Le capitaine offrit ses services pour rouler le fauteuil.

« Non ! non ! dit le goutteux, ne prenez pas cette peine. D’ailleurs voyez-vous, il n’y a qu’elle au monde qui sache me manœuvrer sans me faire crier. Car je deviens très-douillet sur mes vieux jours. »

Quand on fut dans la salle d’armes, le capitaine alluma sa pipe, et fit tant de fumée qu’il y en avait bien pour deux. Le maître d’armes le regardait avec une profonde béatitude, et ouvrait les narines toutes grandes pour aspirer l’odeur du tabac, comme un gourmet aspire le parfum des truffes.

On causa, on tricota, on fuma, on fit des projets, et s’il y avait au monde trois amis bien sincères et bien dévoués, c’étaient ces trois amis-là.

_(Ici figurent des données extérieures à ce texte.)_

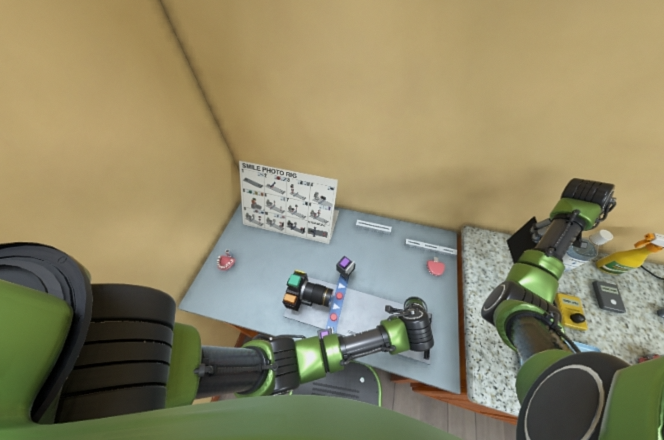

Mais les âmes les plus simples ont aussi leurs replis ; on ne dit pas tout, même aux amis les plus intimes ; ni M. Aubry ni sa femme ne soufflèrent mot ni de l’emprunt ni de l’hypothèque. C’est par son ami Loret que le capitaine, plus tard, apprit l’histoire. Il n’eut rien de plus pressé que de la raconter à sa nièce, en choisissant juste le moment où Jean était auprès d’elle.

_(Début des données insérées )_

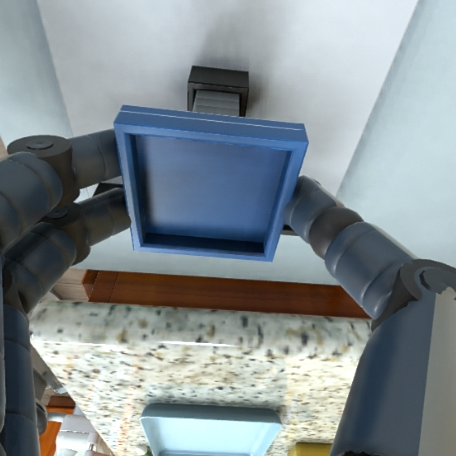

Quant à Jean, après avoir pris pendant quelque temps un vif intérêt aux cravates de satin, aux bottines vernies, aux poneys, aux réunions dansantes, et au joli caquet des petits garçons frisés et des petites filles pomponnées, il commençait à se dégoûter un peu de ces intéressants personnages et de leurs élégantes distractions. Il avait si grand’peur d’être un égoïste, qu’il veillait sur lui-même avec autant de soin que le maître le plus sévère. Et puis, quand il s’oubliait un peu, Marthe était là ; selon leurs conventions, elle levait l’index d’un petit air de menace, Jean rougissait, et rentrait en lui-même. Il commençait à aimer la solitude plus que les réunions brillantes ; il aimait à se retirer dans les petits coins pour y lire à son aise, et se plaisait de plus en plus à la conversation de ses sœurs et de sa mère, et aux récits de l’oncle Jean.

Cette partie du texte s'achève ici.